Granting of an order such as this has significant immediate collateral consequences in marital dissolution matters and in state and federal criminal cases.[14]  The legislature must have been mindful of this when they set short time deadlines within the statute for the continuation of these orders until a full hearing.  However, in this case the majority acknowledges that the ex parte order expired, thus upholding the mandatory 7-day hearing requirement contained in Minn. Stat. § 518B.01, subd. 7(c) (2000).  But, then, based solely on public policy rationale, the majority opinion voids the 14-day statutory time frame contained in Minn. Stat. § 518B.01, subd. 5.  There is simply no continuing jurisdiction because no underlying cause of action has been served or filed and, pursuant to statute, the order lapsed and the ordered hearing date was passed over without being extended.  The full hearing date was held beyond the statutorily mandated 14 days.  We should not unilaterally void strict statutory time frames when the petitioner has not availed herself of procedures that would have allowed for an extension of this order and provided the corresponding continuing jurisdiction.

 



[1]           The Domestic Abuse Act authorizes referees to act for the district court in performing certain duties.  Minn. Stat. § 518B.01, subd. 3 (2000).

 

[2]           Because the order for protection expired on January 21, 2001, this issue is arguably moot.  However, we granted review to decide an issue capable of repetition, yet evading judicial review.  See State ex rel. Doe v. Madonna, 295 N.W.2d 356, 361 (Minn. 1980).

 

[3]           Minnesota Statutes § 484.65, subd. 9, provides that a referee’s recommended orders and findings are subject to confirmation by a district court judge.  Notice of review must be served and filed within 10 days of effective notice of the recommended order or findings at issue.  Id.  

 

[4]          Hereafter, we refer to the referee and district court interchangeably. 

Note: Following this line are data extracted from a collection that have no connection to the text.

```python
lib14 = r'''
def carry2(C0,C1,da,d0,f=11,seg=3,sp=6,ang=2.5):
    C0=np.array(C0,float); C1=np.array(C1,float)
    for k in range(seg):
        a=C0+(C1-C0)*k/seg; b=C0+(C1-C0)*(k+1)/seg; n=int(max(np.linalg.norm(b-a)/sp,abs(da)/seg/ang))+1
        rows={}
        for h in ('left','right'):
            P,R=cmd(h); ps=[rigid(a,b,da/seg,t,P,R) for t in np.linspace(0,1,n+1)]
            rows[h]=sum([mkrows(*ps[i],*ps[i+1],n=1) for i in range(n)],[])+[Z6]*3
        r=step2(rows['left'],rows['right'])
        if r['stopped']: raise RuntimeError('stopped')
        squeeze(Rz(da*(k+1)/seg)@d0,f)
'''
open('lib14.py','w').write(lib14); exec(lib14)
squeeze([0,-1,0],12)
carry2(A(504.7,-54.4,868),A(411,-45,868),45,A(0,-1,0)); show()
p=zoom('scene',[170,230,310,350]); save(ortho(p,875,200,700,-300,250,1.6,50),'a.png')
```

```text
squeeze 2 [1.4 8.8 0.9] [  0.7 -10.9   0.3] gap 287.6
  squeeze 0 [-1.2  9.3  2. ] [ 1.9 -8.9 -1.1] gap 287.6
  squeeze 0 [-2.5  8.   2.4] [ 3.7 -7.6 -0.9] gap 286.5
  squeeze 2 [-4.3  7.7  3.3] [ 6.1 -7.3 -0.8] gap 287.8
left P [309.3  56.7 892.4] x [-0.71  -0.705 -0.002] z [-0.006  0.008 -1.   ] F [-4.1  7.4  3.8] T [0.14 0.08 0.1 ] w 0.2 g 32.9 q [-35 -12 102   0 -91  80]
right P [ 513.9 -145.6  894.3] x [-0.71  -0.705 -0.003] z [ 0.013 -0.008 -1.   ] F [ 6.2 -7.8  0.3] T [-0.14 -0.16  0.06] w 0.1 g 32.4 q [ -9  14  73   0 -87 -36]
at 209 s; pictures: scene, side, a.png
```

[5]           Appellant argues that Hennepin County’s forms and procedures do not reflect the requirements of the current statute because they require a hearing within 14 days for every ex parte order, when, under the statute, there are some circumstances when a hearing is not required and other circumstances when shorter hearing time frames are established.  Because appellant requested relief such as temporary custody and monetary support that necessitates a hearing within 7 days under subdivision 7(e), a hearing was required.  We take this opportunity to stress the need for uniformity and compliance with the procedural requirements of the Act, and note the 14-day time frame set forth in Hennepin County’s form is out of compliance with the current statute.  

 

[6]           The 2000 amendments to subdivision 5 dealing with personal service are not at issue here.  See Act of April 24, 2000, ch. 437, § 1, 2000 Minn. Laws 940, 940-41.

 

[7]           Transcripts of legislative committee meetings provide some insight into the intent of the legislature in enacting the 1995 amendments to the Act.  Testimony at a hearing of the Civil Law Subcommittee of the House Judiciary Committee indicates that one purpose of the house bill was to reduce the number of domestic abuse hearings. Hearing on H.F. 927, H. Jud. Comm./Civ. Law Subcomm., 79th Minn. Leg., Mar. 24, 1995, (audio tape) (comments of Rep. Bishop, House chief author of the bill).  The bill’s chief author testified that at least one judge had expressed the concern that in about half of all scheduled domestic abuse hearings the respondent fails to appear or does not contest the ex parte order for protection.  Id.  Similarly, the companion senate bill was presented to the Family Law Subcommittee of the Senate Judiciary Committee by its chief author as an effort to ease the strain on court dockets and to alleviate the burden on petitioners by scheduling hearings only at the request of a party.  Hearing on S.F. 864, S. Jud. Comm./Fam. Law Subcomm., 79th Minn. Leg., Mar. 31, 1995 (audio tape) (comments of Sen. Kiscaden, Senate chief author of the bill).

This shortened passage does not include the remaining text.